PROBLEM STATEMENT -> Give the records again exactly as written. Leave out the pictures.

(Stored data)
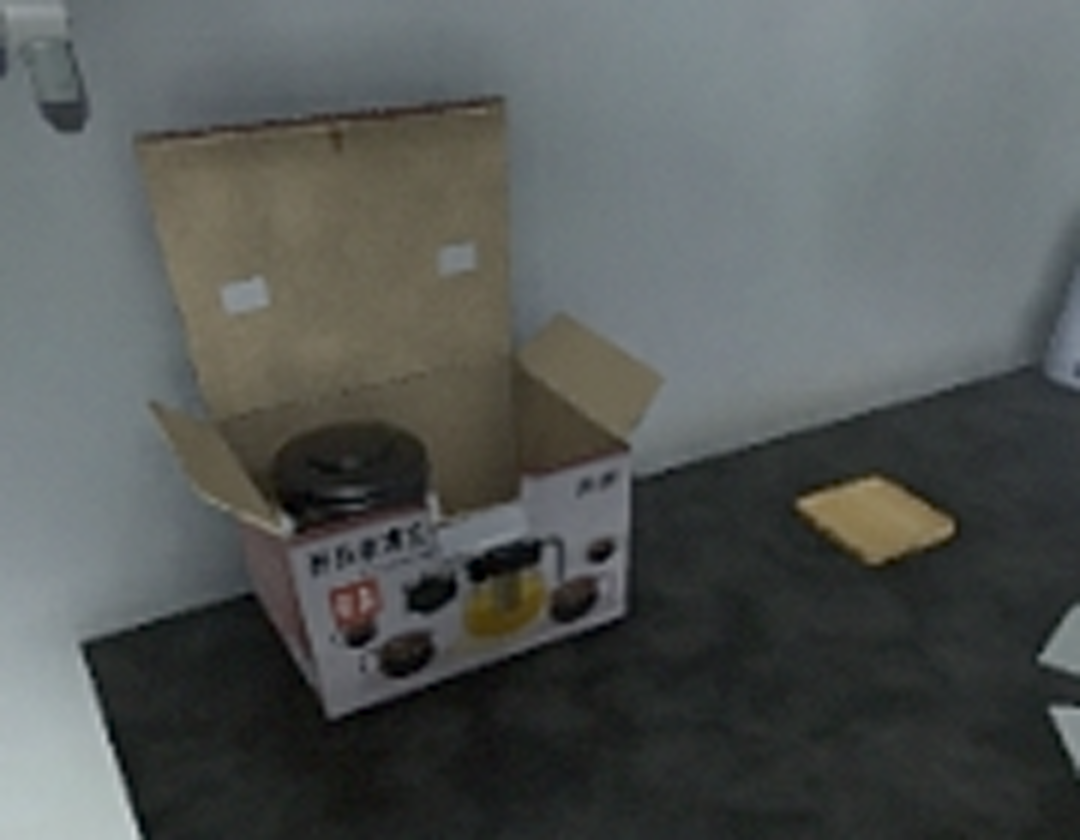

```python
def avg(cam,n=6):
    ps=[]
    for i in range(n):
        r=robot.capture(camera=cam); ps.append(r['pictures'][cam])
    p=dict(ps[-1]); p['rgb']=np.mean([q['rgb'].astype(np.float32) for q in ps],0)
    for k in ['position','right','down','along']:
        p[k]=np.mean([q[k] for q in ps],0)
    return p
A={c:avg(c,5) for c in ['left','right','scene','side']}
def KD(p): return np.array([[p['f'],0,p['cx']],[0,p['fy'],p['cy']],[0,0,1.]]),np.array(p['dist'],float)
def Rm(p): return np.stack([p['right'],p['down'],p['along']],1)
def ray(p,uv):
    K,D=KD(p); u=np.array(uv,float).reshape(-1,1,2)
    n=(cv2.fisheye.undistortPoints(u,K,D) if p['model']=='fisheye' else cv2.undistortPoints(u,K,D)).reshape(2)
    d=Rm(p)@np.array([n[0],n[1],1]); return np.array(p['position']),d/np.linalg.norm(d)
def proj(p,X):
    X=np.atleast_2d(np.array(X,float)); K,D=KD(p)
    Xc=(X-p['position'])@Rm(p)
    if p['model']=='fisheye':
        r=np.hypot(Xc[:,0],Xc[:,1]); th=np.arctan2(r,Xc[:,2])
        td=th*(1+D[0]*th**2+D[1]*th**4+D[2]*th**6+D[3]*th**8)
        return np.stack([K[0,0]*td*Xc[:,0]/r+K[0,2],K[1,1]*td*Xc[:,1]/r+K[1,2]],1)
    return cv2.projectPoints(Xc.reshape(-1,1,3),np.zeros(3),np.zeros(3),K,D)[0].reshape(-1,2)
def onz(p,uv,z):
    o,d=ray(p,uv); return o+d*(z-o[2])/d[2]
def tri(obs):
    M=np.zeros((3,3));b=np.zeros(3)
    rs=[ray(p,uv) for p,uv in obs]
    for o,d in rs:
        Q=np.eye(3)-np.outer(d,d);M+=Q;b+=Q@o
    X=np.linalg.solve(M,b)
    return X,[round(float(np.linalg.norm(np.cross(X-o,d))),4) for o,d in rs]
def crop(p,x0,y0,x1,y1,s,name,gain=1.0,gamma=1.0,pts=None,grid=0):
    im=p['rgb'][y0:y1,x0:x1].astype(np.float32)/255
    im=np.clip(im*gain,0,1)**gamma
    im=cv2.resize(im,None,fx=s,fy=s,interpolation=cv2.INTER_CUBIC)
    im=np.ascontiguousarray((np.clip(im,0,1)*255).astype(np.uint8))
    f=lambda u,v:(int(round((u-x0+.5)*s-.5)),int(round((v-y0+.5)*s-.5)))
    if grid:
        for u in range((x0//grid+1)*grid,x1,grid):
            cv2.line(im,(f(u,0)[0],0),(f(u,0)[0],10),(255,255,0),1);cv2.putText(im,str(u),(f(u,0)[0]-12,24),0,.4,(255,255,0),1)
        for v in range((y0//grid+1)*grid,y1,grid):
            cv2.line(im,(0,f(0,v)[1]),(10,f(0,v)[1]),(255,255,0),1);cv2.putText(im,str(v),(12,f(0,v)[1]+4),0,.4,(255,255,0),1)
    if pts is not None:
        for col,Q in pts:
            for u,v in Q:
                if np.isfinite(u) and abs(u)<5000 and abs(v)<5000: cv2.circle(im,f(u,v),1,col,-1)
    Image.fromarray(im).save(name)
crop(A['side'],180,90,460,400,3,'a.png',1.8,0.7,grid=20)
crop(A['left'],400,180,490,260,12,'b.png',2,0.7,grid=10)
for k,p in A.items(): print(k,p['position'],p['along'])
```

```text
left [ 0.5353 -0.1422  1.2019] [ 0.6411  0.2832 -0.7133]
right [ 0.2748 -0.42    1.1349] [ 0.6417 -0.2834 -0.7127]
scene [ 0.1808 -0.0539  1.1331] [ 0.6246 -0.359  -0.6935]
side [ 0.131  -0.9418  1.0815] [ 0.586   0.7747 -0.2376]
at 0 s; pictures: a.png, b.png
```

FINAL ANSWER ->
```python
def avg(cam,n=6):
    ps=[]
    for i in range(n):
        r=robot.capture(camera=cam); ps.append(r['pictures'][cam])
    p=dict(ps[-1]); p['rgb']=np.mean([q['rgb'].astype(np.float32) for q in ps],0)
    for k in ['position','right','down','along']:
        p[k]=np.mean([q[k] for q in ps],0)
    return p
A={c:avg(c,5) for c in ['left','right','scene','side']}
def KD(p): return np.array([[p['f'],0,p['cx']],[0,p['fy'],p['cy']],[0,0,1.]]),np.array(p['dist'],float)
def Rm(p): return np.stack([p['right'],p['down'],p['along']],1)
def ray(p,uv):
    K,D=KD(p); u=np.array(uv,float).reshape(-1,1,2)
    n=(cv2.fisheye.undistortPoints(u,K,D) if p['model']=='fisheye' else cv2.undistortPoints(u,K,D)).reshape(2)
    d=Rm(p)@np.array([n[0],n[1],1]); return np.array(p['position']),d/np.linalg.norm(d)
def proj(p,X):
    X=np.atleast_2d(np.array(X,float)); K,D=KD(p)
    Xc=(X-p['position'])@Rm(p)
    if p['model']=='fisheye':
        r=np.hypot(Xc[:,0],Xc[:,1]); th=np.arctan2(r,Xc[:,2])
        td=th*(1+D[0]*th**2+D[1]*th**4+D[2]*th**6+D[3]*th**8)
        return np.stack([K[0,0]*td*Xc[:,0]/r+K[0,2],K[1,1]*td*Xc[:,1]/r+K[1,2]],1)
    return cv2.projectPoints(Xc.reshape(-1,1,3),np.zeros(3),np.zeros(3),K,D)[0].reshape(-1,2)
def onz(p,uv,z):
    o,d=ray(p,uv); return o+d*(z-o[2])/d[2]
def tri(obs):
    M=np.zeros((3,3));b=np.zeros(3)
    rs=[ray(p,uv) for p,uv in obs]
    for o,d in rs:
        Q=np.eye(3)-np.outer(d,d);M+=Q;b+=Q@o
    X=np.linalg.solve(M,b)
    return X,[round(float(np.linalg.norm(np.cross(X-o,d))),4) for o,d in rs]
def crop(p,x0,y0,x1,y1,s,name,gain=1.0,gamma=1.0,pts=None,grid=0):
    im=p['rgb'][y0:y1,x0:x1].astype(np.float32)/255
    im=np.clip(im*gain,0,1)**gamma
    im=cv2.resize(im,None,fx=s,fy=s,interpolation=cv2.INTER_CUBIC)
    im=np.ascontiguousarray((np.clip(im,0,1)*255).astype(np.uint8))
    f=lambda u,v:(int(round((u-x0+.5)*s-.5)),int(round((v-y0+.5)*s-.5)))
    if grid:
        for u in range((x0//grid+1)*grid,x1,grid):
            cv2.line(im,(f(u,0)[0],0),(f(u,0)[0],10),(255,255,0),1);cv2.putText(im,str(u),(f(u,0)[0]-12,24),0,.4,(255,255,0),1)
        for v in range((y0//grid+1)*grid,y1,grid):
            cv2.line(im,(0,f(0,v)[1]),(10,f(0,v)[1]),(255,255,0),1);cv2.putText(im,str(v),(12,f(0,v)[1]+4),0,.4,(255,255,0),1)
    if pts is not None:
        for col,Q in pts:
            for u,v in Q:
                if np.isfinite(u) and abs(u)<5000 and abs(v)<5000: cv2.circle(im,f(u,v),1,col,-1)
    Image.fromarray(im).save(name)
crop(A['side'],180,90,460,400,3,'a.png',1.8,0.7,grid=20)
crop(A['left'],400,180,490,260,12,'b.png',2,0.7,grid=10)
for k,p in A.items(): print(k,p['position'],p['along'])
```

```text
left [ 0.5353 -0.1422  1.2019] [ 0.6411  0.2832 -0.7133]
right [ 0.2748 -0.42    1.1349] [ 0.6417 -0.2834 -0.7127]
scene [ 0.1808 -0.0539  1.1331] [ 0.6246 -0.359  -0.6935]
side [ 0.131  -0.9418  1.0815] [ 0.586   0.7747 -0.2376]
at 0 s; pictures: a.png, b.png
```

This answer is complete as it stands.